How to Secure Laravel from Host Header Injection (HHI): A Complete Guide

Learn how Host Header Injection works and how to secure your Laravel project using trusted hosts, middleware, Nginx/Apache rules, and security best practices.

Monish Roy
Monish Roy
Published on November 19, 2025

If you've ever deployed a Laravel app behind Cloudflare, Nginx, a load balancer, or even just on a shared host, you've probably wondered: "Is my app safe if someone tampers with the Host header?"

The short answer: Probably not - unless you've taken the right steps. Host Header Injection is one of those sneaky vulnerabilities that rarely triggers alarms in scanners but can lead to password-reset poisoning, cache poisoning, phishing, and even full account takeovers.

In this guide I'll walk you through everything in plain English - no copy-paste fluff - with real-world examples that I've used (and seen exploited) in production apps.

What Exactly Is Host Header Injection?

The Host header tells the server which domain the client wants to reach. It's mandatory in HTTP/1.1.
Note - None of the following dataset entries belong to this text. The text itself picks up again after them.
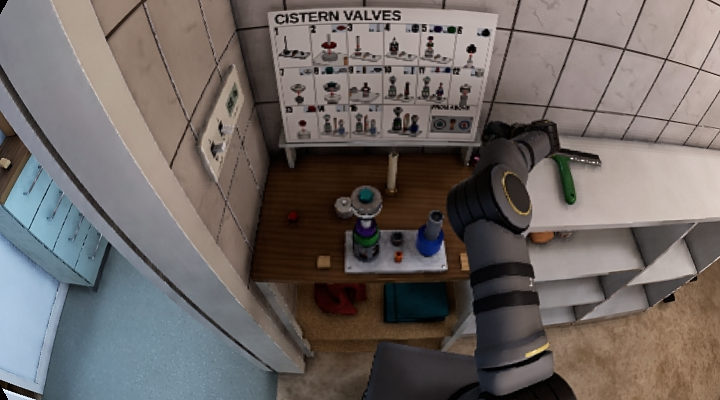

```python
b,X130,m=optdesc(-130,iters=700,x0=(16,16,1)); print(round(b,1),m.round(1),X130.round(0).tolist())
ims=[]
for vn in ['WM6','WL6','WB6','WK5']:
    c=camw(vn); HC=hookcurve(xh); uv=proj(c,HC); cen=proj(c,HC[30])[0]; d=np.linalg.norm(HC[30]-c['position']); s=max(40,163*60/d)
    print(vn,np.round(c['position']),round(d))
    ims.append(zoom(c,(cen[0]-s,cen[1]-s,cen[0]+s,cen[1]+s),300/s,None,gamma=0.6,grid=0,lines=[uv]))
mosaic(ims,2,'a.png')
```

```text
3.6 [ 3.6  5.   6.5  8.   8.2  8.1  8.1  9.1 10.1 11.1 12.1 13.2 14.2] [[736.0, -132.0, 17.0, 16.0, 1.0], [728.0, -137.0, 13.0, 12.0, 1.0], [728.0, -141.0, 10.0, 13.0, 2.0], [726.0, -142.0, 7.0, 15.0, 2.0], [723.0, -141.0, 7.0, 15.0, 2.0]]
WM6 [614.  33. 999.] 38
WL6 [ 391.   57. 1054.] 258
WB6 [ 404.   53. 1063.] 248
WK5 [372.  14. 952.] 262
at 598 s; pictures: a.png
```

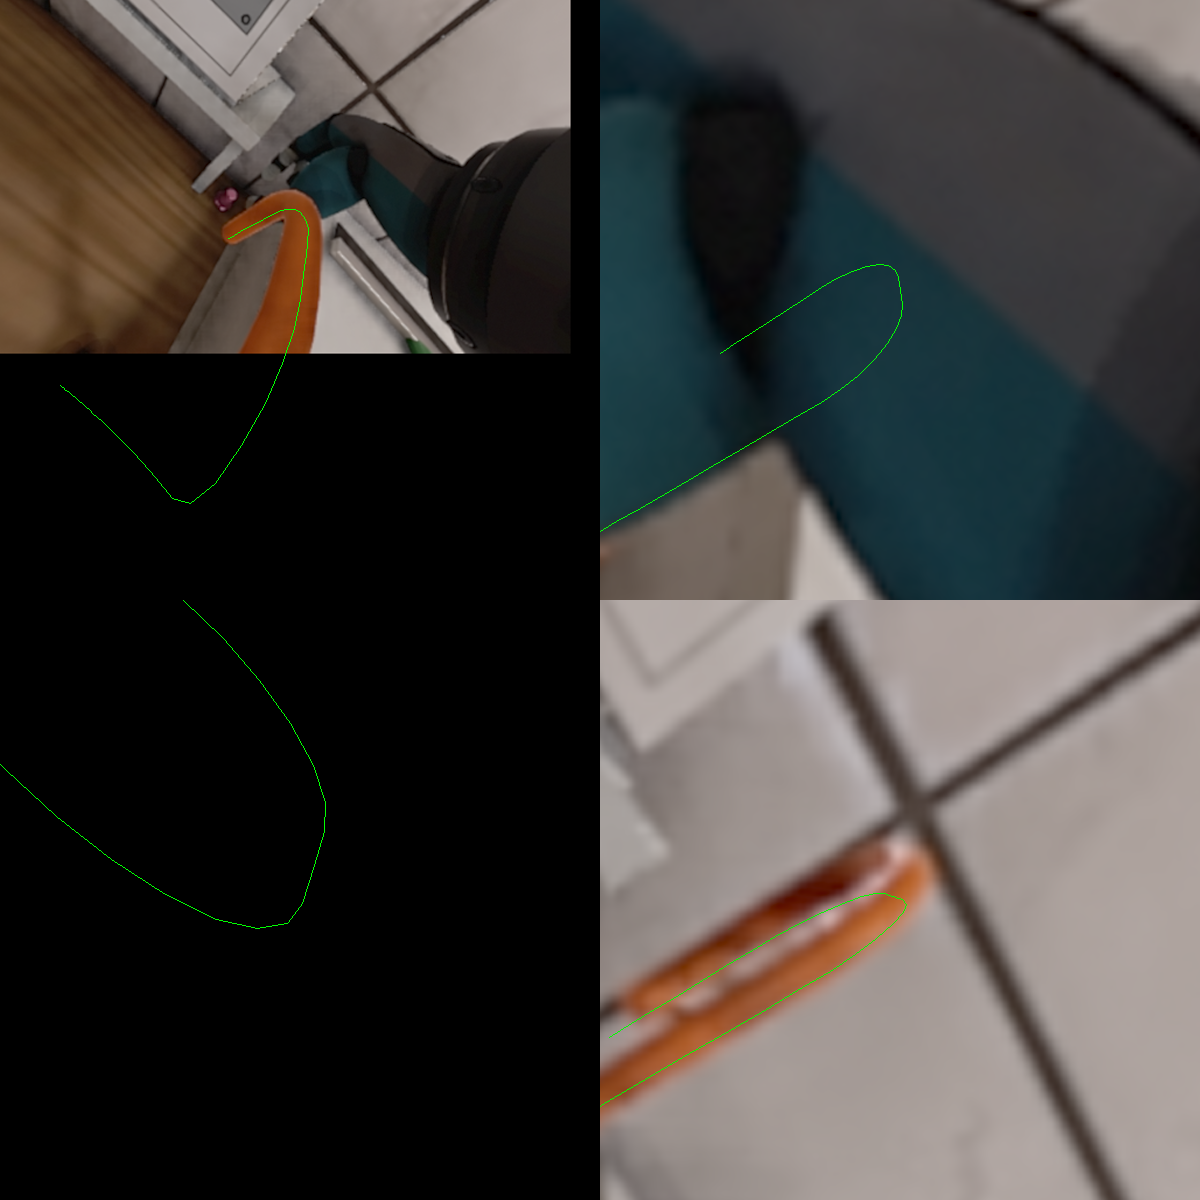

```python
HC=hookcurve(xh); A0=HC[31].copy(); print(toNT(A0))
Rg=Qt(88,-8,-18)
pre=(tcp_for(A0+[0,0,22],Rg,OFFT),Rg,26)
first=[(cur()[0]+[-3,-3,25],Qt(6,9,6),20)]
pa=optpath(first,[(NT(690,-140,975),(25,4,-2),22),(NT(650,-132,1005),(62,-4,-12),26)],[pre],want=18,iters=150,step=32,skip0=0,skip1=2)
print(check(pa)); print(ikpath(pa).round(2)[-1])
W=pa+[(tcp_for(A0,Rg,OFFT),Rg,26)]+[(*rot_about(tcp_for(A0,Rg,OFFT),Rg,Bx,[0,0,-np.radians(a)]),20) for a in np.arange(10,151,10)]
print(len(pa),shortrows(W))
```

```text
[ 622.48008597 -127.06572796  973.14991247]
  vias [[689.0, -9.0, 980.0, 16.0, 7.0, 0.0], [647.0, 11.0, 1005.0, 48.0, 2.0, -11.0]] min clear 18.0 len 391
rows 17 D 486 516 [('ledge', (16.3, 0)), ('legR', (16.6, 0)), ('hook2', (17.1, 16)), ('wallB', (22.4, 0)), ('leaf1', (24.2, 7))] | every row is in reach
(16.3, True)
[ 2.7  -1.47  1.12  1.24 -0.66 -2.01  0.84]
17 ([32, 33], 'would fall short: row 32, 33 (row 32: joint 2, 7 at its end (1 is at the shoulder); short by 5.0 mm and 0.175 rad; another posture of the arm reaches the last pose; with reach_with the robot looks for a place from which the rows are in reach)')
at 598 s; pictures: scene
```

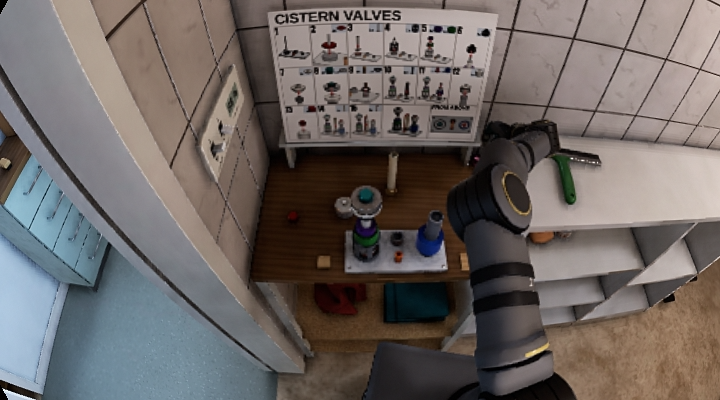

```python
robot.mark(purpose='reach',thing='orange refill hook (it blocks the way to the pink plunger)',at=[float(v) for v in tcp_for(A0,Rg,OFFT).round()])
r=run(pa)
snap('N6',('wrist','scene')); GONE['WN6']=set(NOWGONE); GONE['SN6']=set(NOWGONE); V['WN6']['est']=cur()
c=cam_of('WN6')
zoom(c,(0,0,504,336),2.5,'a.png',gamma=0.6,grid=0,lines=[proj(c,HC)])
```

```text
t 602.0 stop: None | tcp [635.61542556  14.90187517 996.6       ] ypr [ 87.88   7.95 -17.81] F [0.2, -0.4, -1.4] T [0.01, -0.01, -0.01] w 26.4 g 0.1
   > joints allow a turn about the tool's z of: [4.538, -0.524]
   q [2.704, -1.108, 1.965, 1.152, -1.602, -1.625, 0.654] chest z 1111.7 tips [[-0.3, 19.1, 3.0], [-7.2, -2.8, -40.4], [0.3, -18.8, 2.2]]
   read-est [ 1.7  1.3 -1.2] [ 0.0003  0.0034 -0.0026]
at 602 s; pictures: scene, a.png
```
GET /password/reset HTTP/1.1
Host: evil.com
...

If your Laravel app blindly trusts this header when generating URLs (password reset links, signed URLs, redirects, emails, etc.), an attacker can inject their own domain.

Common Real-World Attacks

  • Password Reset Poisoning – Reset link sent to https://evil.com/reset?token=abc
  • Web Cache Poisoning – CDN caches a poisoned page for all users (very common with Cloudflare/ Fastly)
  • Open Redirects / Phishing – Redirect to attacker-controlled domain
  • SSRF via signed URLs – Attacker changes host in temporary signed URL
  • Account takeover via OAuth / social login callbacks
True story: In 2023–2024 several Laravel SaaS apps were compromised via password reset poisoning because they only relied on config('app.url') without validating the incoming Host header.

Why Laravel Is Vulnerable Out-of-the-Box

Laravel uses Symfony's HttpFoundation component. By default it does trust the Host header and X-Forwarded-Host if the request comes from anywhere. That's fine for local development, but deadly in production behind proxies.

The Correct Way to Fix It in Laravel (2025)

1. Use Laravel's Built-in TrustHosts Middleware (The #1 Fix)

Laravel ships with \Illuminate\Http\Middleware\TrustHosts::class. Most developers forget to enable or configure it properly.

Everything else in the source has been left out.